Aujourd’hui, l’Office central pour la répression de la traite des êtres humains (OCRTEH) estime à environ 30 000 le nombre de personnes prostituées en France.

La prostitution a changé de visage ces dernières années : elle est désormais largement issue des réseaux de traites internationaux : 83% des prostituées en France sont d’origines étrangères. Elles sont soumises à des réseaux proxénètes mafieux qui exercent des pressions, des menaces, des violences et des crimes, sur elles ou sur leurs proches.
La prostitution a des conséquences sanitaires et sociales dramatiques. Victimes de violences graves qui portent atteinte à leur intégrité physique et psychique, le taux de mortalité des personnes prostituées est six fois plus élevé que celui du reste de la population.

Selon une étude de l’Observatoire des drogues et de la toxicomanie publiée en 2004, l’usage de l’alcool et de produits stupéfiants est fréquent dans le milieu de la prostitution.

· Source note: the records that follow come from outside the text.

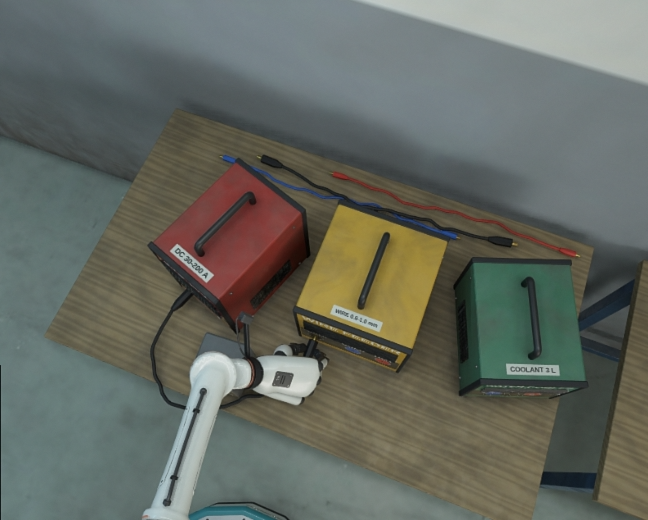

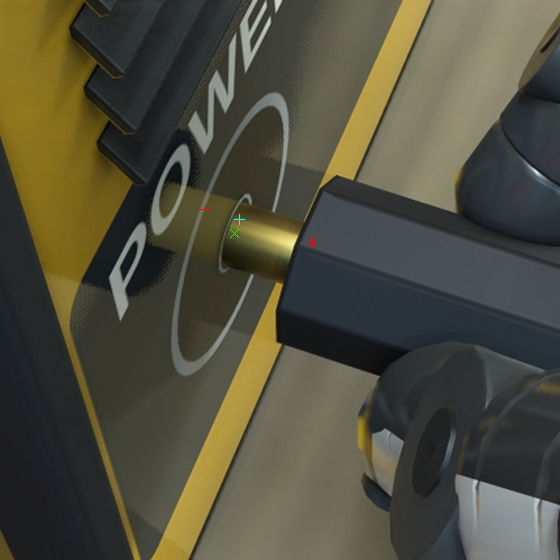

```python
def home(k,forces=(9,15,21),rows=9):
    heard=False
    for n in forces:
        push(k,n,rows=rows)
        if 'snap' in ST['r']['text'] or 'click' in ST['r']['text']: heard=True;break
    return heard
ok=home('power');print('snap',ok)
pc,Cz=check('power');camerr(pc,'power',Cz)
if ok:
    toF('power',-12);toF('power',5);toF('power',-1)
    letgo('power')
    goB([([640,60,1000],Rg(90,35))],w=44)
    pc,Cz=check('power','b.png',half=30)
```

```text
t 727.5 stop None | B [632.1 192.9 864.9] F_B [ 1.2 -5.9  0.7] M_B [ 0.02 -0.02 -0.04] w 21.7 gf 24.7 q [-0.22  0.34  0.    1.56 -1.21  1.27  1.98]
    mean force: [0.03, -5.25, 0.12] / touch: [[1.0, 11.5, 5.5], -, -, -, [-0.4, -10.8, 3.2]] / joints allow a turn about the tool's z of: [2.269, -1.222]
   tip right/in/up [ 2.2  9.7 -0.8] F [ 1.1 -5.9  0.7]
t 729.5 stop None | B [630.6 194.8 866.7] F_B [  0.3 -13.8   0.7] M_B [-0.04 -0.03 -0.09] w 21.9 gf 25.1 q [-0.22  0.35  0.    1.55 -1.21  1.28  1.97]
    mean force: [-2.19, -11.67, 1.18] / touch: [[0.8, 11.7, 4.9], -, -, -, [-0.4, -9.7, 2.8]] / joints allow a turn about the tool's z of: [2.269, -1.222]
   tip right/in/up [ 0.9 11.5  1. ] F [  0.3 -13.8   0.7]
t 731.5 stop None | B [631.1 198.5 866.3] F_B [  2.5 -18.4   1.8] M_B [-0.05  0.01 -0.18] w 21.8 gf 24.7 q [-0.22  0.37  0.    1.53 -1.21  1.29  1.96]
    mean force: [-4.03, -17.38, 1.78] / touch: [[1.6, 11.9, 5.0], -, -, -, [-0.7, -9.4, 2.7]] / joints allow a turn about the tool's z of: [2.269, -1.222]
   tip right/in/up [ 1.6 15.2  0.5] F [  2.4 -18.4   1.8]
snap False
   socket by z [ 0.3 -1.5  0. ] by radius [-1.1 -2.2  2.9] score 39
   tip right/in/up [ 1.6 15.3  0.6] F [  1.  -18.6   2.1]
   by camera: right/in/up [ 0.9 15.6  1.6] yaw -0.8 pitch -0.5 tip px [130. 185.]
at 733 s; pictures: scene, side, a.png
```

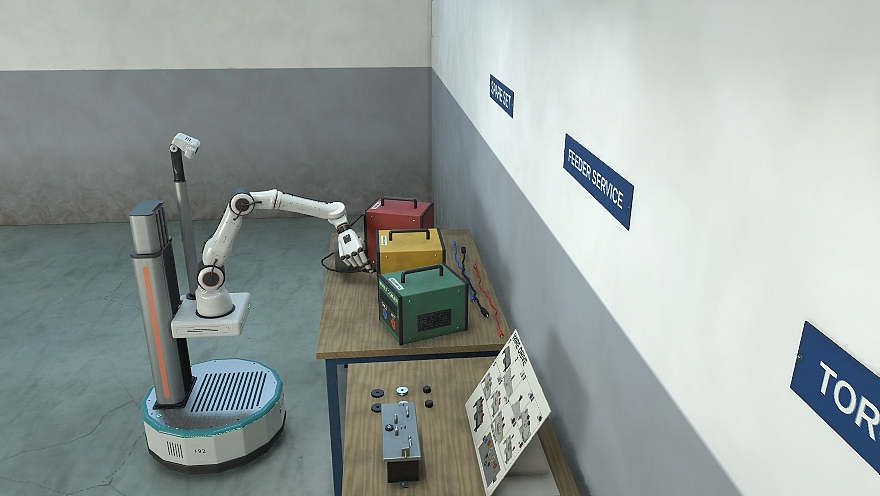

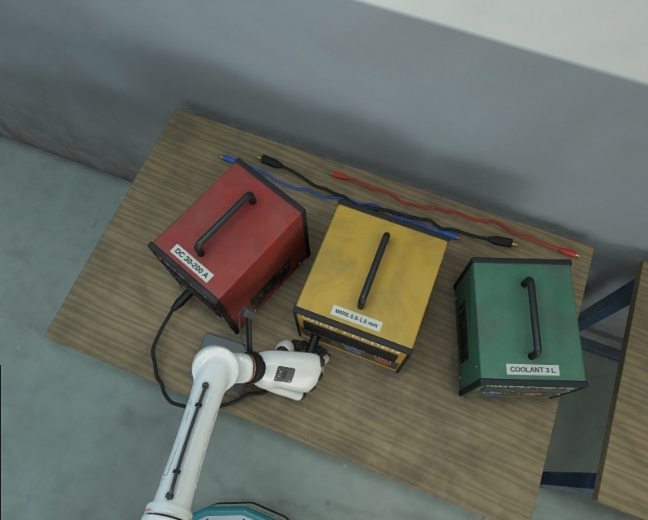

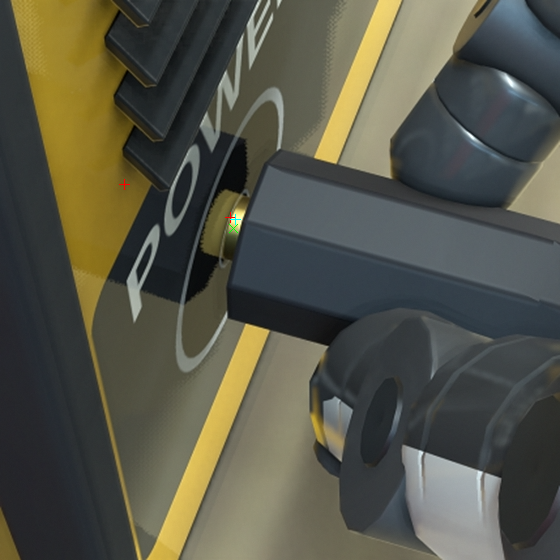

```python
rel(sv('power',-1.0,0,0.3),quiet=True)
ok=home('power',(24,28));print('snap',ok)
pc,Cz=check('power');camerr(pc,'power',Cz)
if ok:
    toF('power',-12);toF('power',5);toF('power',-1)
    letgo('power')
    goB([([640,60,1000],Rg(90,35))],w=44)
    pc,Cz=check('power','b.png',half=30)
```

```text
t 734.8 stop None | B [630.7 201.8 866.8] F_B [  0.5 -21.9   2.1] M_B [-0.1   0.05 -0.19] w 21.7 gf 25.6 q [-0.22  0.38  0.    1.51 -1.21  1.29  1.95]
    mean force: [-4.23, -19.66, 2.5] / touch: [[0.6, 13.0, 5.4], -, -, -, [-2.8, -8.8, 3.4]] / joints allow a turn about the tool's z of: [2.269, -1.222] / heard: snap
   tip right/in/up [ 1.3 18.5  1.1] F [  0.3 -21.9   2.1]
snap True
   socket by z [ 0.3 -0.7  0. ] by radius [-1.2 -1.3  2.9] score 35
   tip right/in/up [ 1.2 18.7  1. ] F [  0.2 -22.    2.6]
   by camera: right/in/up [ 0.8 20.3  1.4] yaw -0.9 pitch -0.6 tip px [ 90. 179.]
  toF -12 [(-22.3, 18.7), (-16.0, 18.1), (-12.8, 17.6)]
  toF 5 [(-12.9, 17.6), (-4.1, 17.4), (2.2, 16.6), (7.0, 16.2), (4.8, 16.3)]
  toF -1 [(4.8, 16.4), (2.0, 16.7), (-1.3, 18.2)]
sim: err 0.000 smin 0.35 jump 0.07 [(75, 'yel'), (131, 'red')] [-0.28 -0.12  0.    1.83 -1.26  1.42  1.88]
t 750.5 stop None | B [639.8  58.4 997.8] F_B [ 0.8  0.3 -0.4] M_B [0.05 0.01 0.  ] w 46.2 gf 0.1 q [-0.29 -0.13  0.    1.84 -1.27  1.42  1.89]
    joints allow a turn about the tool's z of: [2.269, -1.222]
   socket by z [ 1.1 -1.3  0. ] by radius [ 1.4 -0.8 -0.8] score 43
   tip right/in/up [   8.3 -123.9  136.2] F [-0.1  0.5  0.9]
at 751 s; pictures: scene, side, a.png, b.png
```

Les drogues apparaissent souvent comme l’unique moyen de « tenir » dans un univers anxiogène et violent.

Le territoire ardennais est lui aussi touché par la prostitution.
Au sein du département, la prostitution est souvent considérée comme une activité occasionnelle apportant un complément indispensable de revenus pour les personnes qui la pratiquent. Il n’existe pas de lieux précisément identifiables de prostitution, il s’agit plus généralement du domicile, des zones fontalières, d’hôtels et bien souvent les prises de contact se font par le biais d’internet.

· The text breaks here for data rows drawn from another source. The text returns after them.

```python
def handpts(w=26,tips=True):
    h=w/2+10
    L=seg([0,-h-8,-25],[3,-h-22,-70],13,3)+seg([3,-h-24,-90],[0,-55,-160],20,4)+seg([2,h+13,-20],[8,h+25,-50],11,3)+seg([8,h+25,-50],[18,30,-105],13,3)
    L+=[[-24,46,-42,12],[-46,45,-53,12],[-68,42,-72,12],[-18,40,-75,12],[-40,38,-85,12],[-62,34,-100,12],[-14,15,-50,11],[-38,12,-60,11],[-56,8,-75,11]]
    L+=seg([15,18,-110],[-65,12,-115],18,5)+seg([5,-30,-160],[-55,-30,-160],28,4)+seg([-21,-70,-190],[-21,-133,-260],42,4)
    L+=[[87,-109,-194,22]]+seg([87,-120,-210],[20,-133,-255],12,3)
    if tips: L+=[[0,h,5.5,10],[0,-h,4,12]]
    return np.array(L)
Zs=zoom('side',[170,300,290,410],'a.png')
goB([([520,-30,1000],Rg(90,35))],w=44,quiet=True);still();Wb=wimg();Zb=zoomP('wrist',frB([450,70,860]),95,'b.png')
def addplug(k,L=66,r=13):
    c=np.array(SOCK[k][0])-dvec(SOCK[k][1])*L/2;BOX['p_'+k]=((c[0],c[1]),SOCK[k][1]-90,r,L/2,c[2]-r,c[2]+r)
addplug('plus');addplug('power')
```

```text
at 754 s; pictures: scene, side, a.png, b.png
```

Une association ardennaise assure un rôle d’information auprès des personnes prostituées du département, en les conseillant et les orientant vers des structures spécialisées. Cette association, le CAARUD (format pdf - 54.7 ko - 07/05/2015) , gérée par l’association SOS Hépatites (format pdf - 50.3 ko - 07/05/2015) met notamment en place deux structures médico-sociales et un campig-car dont les buts sont de :

  • rencontrer les personnes prostituées, les orienter, les conseiller, les soutenir ;
  • mettre en place des accompagnements vers le dépistage du VIH, des hépatites et des IST (infections sexuellement transmissibles) ;
  • mettre à disposition du matériel de réduction des risques (préservatifs masculins, préservatifs féminins, gel lubrifiants, éponge vaginales, kits d’injection, kits bases…).